Quanto aos cortes nos vencimentos

Todos os funcionários públicos estão na calha, com maior ou menor valor percentual, agora não me venham os dirigentes sindicais das fardas queixarem-se afirmando cortes num valor líquido de 1600 € que lhe é retirado 200€, como um roubo. Ora há 40 anos que ando a dizer que o Estado não comporta estes vencimentos por muito mais tempo. ´Há 40 anos que ando a dizer que há uma dísparatada desunificação nos vencimentos dos FP, onde se incluem as fardas. Em meados de 1990, tinha camaradas nas FA na patente de capitães, chorando-se que não passariam dali. Veio uma onda e arrastou-os para a categoria superior de TC e Coronel. Muita desta gente aposenta-se com valores aproximados de 3000 € onde a maioria tem as habilitações médias.
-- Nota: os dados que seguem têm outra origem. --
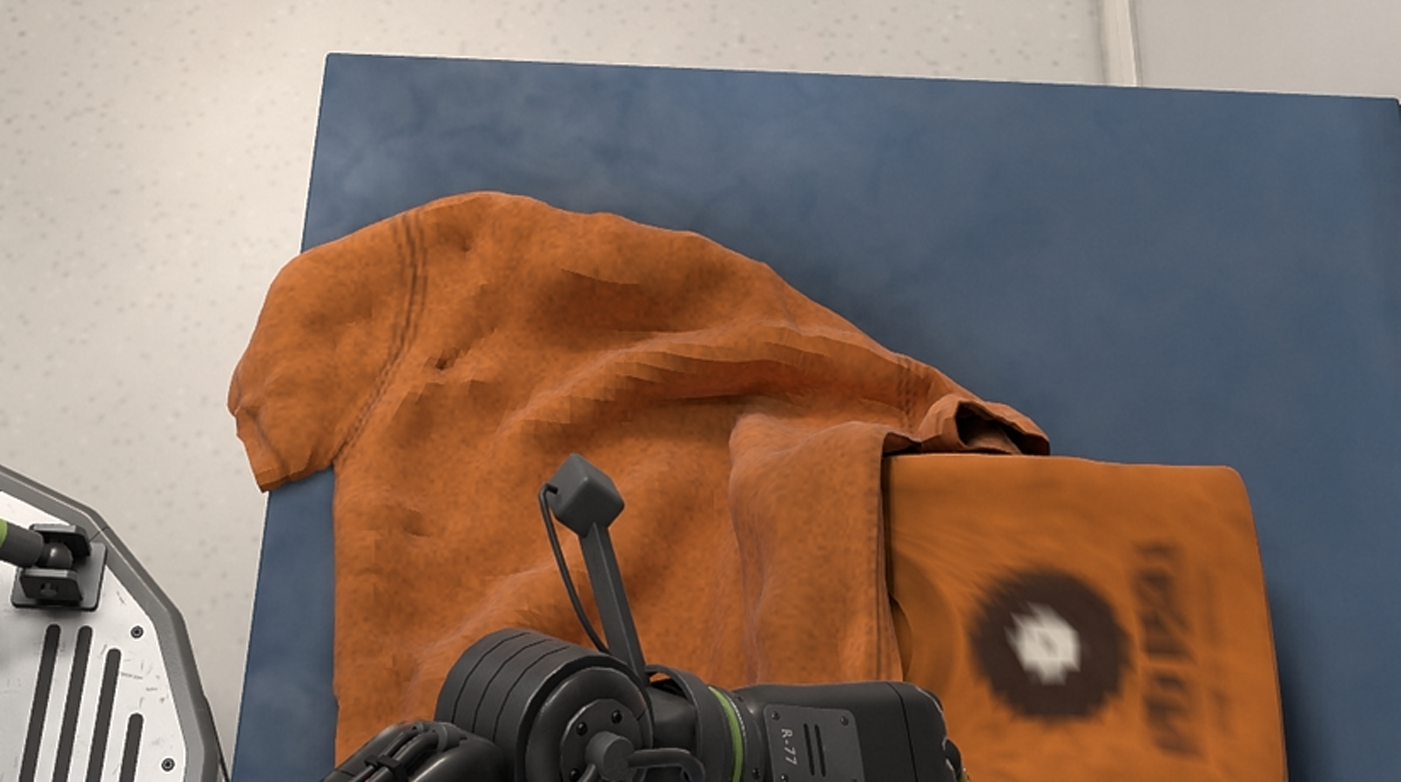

O mesmo acontece na Armada, GNR, PSP onde há uma catrafada de cabos,sargentos chefes e mores ou agentes principais a aposentarem com habilitações obrigatórias, onde o valor da aposentação se cifra em valores superiores e verificados nas mensalidades do DR em » aos 1400 €, coisa que na AP geral a média se cifra nos 800€, para habilitações superiores. Mas fechando um pouco os olhos do que é a atividade militar com quarteis à deriva, ou policial onde as esquadra e postos policiais, além de cair de podres não terem assegurada a segurança, todos, mas todos os elementos, patrulheiros ou não patrulheiros, cozinheiros, pedreiros ou atividades afins, veem-se aposentando como se fossem ou tivessem passado 30 anos em funções policiais, quando não é verdade.
Kanimambo , 14 Janeiro 2014 - 09:21:16 hr. | url
...
Caro Kanimambo,

A responsabilidade pelo valor das custas que as pessoas pagam nos processos judiciais não é do Tribunal, nem de quem lá trabalha.
Trata-se apenas de cumprir a obrigação de aplicar a lei, não se podendo fazer vista grossa, sob pena de procedimento disciplinar ou pior.
Relembro que, a legislação que define quem paga custas e quanto paga é da autoria da assembleia da república e do governo.
Os Tribunais limitam-se a cumprir a lei.


No que toca à falta de efectivos nas polícias... bem, é uma realidade. O que quer dizer que não é possível acudir a todos os fogos ao mesmo tempo, e, por isso, alguns ficam a arder até ser tarde demais.
Por que é que há falta de efectivos, perguntar-me-á...
Eu digo-lhe. Como temos que pagar mais de 9.000.0000.000 de Euros em dívidas às PPP- que encheram os bolsos a muitos dos pregadores da austeridade- não há dinheiro para pagar salários a efectivos policiais. E nem a outros...
Não tarda nada, também deixará de haver médicos e enfermeiros em número adequado nos hospitais, e por isso, vai ter de morrer gente; deixará de haver n.º de professores adequados por referência ao n.º de alunos, por isso, e desde a escola primária, o melhor é as criancinhas habituarem-se a terem aulas em regime de seminário...; deixará de haver funcionários e magistrados nos Tribunais em n.º adequado, e por isso, a prescrição do processo deve alterar-se para os 40 anos; so nas finanças é que os funcionários vão escapar a tais cortes, porque o governozinho sempre precisa de algozes cobradores de impostos para encher os bolsos às PPP e quejandos...


Pois é, Kanimambo, o Povo já não existe... Só temos populaça...

Cumprimentos a todos
Paródia , 14 Janeiro 2014 - 12:13:54 hr.
...
Kanimambo

A Polícia está democrática, fala da mesma forma, com o Doutor, Engº, Rico e Pobre da mesma forma e com o mesmo profissionalismo. Como diz o Paródia, se não gostas das leis que temos, dirija-se à A.R.
Quanto ás reformas, quem mais recebe, é porque mais descontou, excetuando alguns políticos habilidosos.

Paródia

Percebo o que diz, até porque tenho um familiar magistrado, mas deixe-me que lhe diga, só aos elementos da PSP e militares, está vedado o direito á greve.O meu confronto nunca será consigo, antes porém, com a fraca governação, impelida por uma certa esquerda caviar.
Tancredo , 15 Janeiro 2014 - 17:13:03 hr.